Turning neutral on the stock

Investment Thesis: 

Protracted backwardation in crude oil/oil product market will erode profitability. Improving crude oil demand and concerns of supply disruption amid sanctions on Russia, the world’s second largest exporter of crude oil, drove backwardation in the crude oil market to the steepest level since 2004. We believe that the crude oil/oil product market will remain tight for some time, making it challenging for the group’s trading operations.

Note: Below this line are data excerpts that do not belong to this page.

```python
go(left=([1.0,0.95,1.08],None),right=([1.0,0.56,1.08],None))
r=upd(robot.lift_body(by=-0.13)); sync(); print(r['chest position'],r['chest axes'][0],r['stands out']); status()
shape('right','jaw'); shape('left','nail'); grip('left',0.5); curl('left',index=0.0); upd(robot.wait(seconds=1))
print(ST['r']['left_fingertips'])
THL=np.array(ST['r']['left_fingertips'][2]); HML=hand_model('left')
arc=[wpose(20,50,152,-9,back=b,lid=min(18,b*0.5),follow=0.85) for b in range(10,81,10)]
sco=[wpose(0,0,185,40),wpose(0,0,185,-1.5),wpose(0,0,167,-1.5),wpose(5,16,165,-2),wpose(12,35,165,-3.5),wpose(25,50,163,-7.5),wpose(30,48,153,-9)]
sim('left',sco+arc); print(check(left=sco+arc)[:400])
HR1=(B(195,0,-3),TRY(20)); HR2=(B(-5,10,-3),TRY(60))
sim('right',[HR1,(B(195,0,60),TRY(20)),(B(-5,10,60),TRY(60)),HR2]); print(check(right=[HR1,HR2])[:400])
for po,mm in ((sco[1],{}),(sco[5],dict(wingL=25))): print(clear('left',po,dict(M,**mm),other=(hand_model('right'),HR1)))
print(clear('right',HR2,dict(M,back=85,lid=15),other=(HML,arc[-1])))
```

Delayed reopening of China’s international market will be a drag on earnings. CAO’s key associate, Shanghai Pudong International Airport, which typically accounts for more than half of its earnings, is highly dependent on international traffic. Hence, the sluggish relaxation of international border controls will likely impede SPIA’s earnings recovery. 
Substantial net cash position, but no clear path to enhancing shareholder returns. CAO had net cash of US$401m as of December 2021, representing S$0.63 per share. Though CAO’s net cash position is substantial, we are doubtful on the group’s ability to put that capital to work in a manner that would drive shareholder returns. 

Valuation:

Our TP of S$0.85 is based on 11.0x FY22F earnings, which is at +1.0 standard deviation above its five-year mean.

Where we differ:

Our forecasts for FY22/23F are lower than the consensus, as we are less bullish on the recovery trajectory for CAO and its key associate SPIA.

Key Risks to Our View:

Sustained weaker demand for international air travel would negatively impact CAO’s revenue and earnings. A sharp drop in oil prices would lead to mark-to-market losses for its key associate SPIA, which would impact its contribution to CAO.